2 Esta é a história da família de Jacó. José tinha dezessete anos e tomava conta dos rebanhos com os seus irmãos. Ajudava os filhos de Bila e de Zilpa, esposas do seu pai. E José contava ao seu pai todo o mal que os seus irmãos faziam. Esta é a história de Jacó. Quando José tinha dezessete anos, apascentava os rebanhos com os seus irmãos. Sendo ainda jovem, acompanhava os filhos de Bila e os filhos de Zilpa, mulheres de seu pai; e trazia más notícias deles a seu pai.
3 Israel gostava mais de José do que de qualquer outro filho por ter nascido quando ele já era velho. Por isso Israel fez para José uma túnica muito especial. Ora, Israel amava mais José do que todos os seus outros filhos, porque era filho da sua velhice; e mandou fazer para ele uma túnica talar de mangas compridas.
4 Quando os seus irmãos viram que o seu pai amava José mais do que a eles, começaram a odiá-lo e não o cumprimentavam. Quando os seus irmãos viram que o pai o amava mais do que todos os outros filhos, odiaram-no e já não podiam falar com ele de forma pacífica.
5 José teve um sonho, e contou aos seus irmãos e eles passaram a odiá-lo ainda mais. José teve um sonho e o contou aos seus irmãos; por isso, o odiaram ainda mais.
6 José lhes disse: — Ouçam o sonho que tive. Ele lhes disse: — Peço que ouçam o sonho que tive.
7 Estavamos todos amarrando feixes de trigo no meio do campo. De repente o meu feixe se levantou e ficou de pé. E os feixes de vocês rodearam o meu e se curvaram diante dele. Sonhei que estávamos amarrando feixes no campo, e eis que o meu feixe se levantou e ficou em pé, enquanto os feixes de vocês o rodeavam e se inclinavam diante do meu.
8 Então os seus irmãos lhe disseram: — Isso quer dizer que você vai ser o nosso rei? Que vai mandar em nós?

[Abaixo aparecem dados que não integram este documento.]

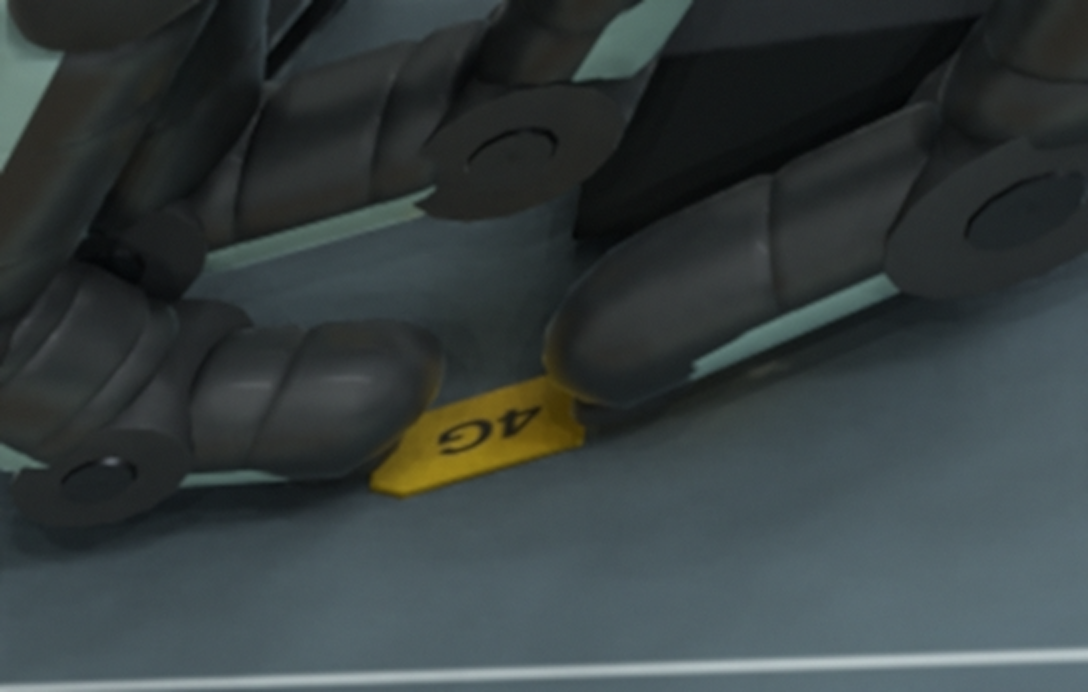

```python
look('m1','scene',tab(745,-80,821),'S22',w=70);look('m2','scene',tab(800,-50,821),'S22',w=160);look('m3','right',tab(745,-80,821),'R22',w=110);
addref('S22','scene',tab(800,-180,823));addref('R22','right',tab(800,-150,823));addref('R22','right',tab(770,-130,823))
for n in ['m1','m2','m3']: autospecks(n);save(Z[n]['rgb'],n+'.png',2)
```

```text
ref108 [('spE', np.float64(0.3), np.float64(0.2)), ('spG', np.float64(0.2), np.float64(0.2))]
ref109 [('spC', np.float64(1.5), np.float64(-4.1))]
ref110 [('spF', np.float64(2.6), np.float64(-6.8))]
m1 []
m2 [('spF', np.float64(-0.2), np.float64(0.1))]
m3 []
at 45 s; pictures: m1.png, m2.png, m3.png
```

Assim os seus irmãos passaram a odiá-lo ainda mais, por causa dos seus sonhos e do jeito como ele os contava. Então os irmãos lhe disseram: — Você pensa que vai mesmo reinar sobre nós? Pensa que realmente dominará sobre nós? E com isso o odiavam ainda mais, por causa dos seus sonhos e de suas palavras.
9 Depois José teve outro sonho e também foi contá-lo aos seus irmãos. Disse-lhes: — Ouçam, tive outro sonho: sonhei que o sol, a lua e onze estrelas se curvavam diante de mim. José teve ainda outro sonho, que ele contou aos seus irmãos, dizendo: — Sonhei também que o sol, a lua e onze estrelas se inclinavam diante de mim.
10 Quando contou este sonho ao seu pai e aos seus irmãos, o seu pai o repreendeu e disse: — Que tipo de sonho é esse? Será possível que eu, a sua mãe e os seus irmãos vamos nos prostrar diante de você? Quando José contou esse sonho ao pai e aos seus irmãos, o pai o repreendeu, dizendo: — Que sonho é esse que você teve? Você está querendo dizer que eu, a sua mãe e os seus irmãos iremos e nos inclinaremos até o chão diante de você?
11 Os seus irmãos ficaram com inveja dele, mas o seu pai ficou pensando muito neste assunto. Os irmãos tinham inveja dele; o pai, no entanto, guardou aquilo no coração.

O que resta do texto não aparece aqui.